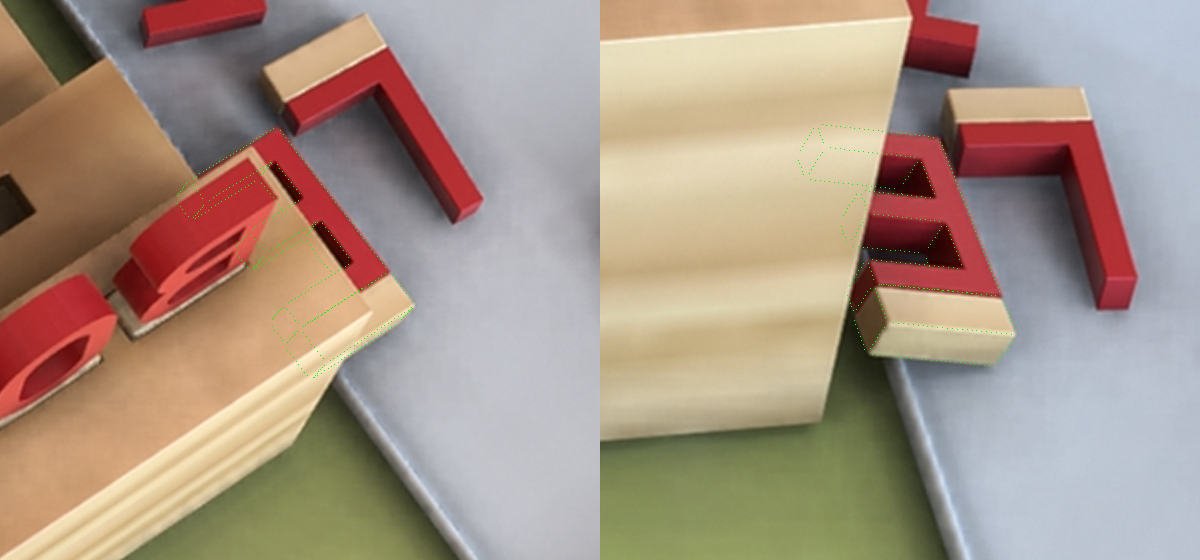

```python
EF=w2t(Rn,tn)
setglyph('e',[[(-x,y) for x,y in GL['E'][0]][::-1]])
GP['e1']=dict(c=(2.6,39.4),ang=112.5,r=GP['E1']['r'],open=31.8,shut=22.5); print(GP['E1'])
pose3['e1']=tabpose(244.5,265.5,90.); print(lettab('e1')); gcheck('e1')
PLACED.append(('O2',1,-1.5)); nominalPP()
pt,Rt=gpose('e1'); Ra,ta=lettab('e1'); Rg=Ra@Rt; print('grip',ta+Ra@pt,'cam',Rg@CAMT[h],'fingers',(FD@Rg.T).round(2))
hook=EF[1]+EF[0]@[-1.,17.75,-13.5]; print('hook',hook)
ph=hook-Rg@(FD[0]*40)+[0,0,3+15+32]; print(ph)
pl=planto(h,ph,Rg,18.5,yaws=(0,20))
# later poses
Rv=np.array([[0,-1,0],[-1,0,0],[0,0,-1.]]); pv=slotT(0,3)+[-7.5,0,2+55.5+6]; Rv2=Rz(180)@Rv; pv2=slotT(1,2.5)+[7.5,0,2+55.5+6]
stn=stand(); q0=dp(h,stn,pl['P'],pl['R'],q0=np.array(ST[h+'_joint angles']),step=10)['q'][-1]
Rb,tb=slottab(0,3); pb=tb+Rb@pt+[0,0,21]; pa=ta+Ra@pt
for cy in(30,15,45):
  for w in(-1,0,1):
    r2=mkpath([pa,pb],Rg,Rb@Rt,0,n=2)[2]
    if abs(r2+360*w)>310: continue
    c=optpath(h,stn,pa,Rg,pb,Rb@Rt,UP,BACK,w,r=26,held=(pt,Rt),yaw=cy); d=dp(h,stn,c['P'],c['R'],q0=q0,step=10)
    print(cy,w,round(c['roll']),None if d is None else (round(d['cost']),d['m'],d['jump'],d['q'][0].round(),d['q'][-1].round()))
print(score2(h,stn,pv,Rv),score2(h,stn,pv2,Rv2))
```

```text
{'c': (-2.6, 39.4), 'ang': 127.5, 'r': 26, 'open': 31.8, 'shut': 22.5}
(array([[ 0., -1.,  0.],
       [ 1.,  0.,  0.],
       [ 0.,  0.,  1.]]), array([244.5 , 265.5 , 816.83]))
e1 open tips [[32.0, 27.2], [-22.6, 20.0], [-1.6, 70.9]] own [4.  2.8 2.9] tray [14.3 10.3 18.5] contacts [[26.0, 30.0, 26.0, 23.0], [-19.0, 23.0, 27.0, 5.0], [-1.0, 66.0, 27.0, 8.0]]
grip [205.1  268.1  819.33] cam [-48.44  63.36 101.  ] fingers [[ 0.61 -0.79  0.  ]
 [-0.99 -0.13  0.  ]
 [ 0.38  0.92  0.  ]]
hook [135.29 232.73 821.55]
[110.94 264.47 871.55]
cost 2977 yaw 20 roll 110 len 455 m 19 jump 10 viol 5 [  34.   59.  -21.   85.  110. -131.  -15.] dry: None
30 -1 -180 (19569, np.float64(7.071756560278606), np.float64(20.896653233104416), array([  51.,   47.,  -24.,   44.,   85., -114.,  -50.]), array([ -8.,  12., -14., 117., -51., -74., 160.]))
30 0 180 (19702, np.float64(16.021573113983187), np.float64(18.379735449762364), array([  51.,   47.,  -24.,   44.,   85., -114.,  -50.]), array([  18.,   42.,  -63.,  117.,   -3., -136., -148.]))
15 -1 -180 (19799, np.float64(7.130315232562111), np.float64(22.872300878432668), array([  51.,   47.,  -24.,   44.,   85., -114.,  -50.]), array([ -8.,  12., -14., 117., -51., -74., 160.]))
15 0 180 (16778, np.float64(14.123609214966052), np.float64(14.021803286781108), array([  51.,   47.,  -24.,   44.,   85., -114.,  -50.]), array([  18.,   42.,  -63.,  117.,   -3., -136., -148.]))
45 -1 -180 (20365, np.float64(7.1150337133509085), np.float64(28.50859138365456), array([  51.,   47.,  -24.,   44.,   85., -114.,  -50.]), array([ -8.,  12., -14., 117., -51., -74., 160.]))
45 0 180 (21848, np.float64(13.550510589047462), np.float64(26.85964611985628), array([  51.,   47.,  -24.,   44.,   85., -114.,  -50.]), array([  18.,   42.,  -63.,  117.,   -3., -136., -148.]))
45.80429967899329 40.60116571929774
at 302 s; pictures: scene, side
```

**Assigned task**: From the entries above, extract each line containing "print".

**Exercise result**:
GP['e1']=dict(c=(2.6,39.4),ang=112.5,r=GP['E1']['r'],open=31.8,shut=22.5); print(GP['E1'])
pose3['e1']=tabpose(244.5,265.5,90.); print(lettab('e1')); gcheck('e1')
pt,Rt=gpose('e1'); Ra,ta=lettab('e1'); Rg=Ra@Rt; print('grip',ta+Ra@pt,'cam',Rg@CAMT[h],'fingers',(FD@Rg.T).round(2))
hook=EF[1]+EF[0]@[-1.,17.75,-13.5]; print('hook',hook)
ph=hook-Rg@(FD[0]*40)+[0,0,3+15+32]; print(ph)
    print(cy,w,round(c['roll']),None if d is None else (round(d['cost']),d['m'],d['jump'],d['q'][0].round(),d['q'][-1].round()))
print(score2(h,stn,pv,Rv),score2(h,stn,pv2,Rv2))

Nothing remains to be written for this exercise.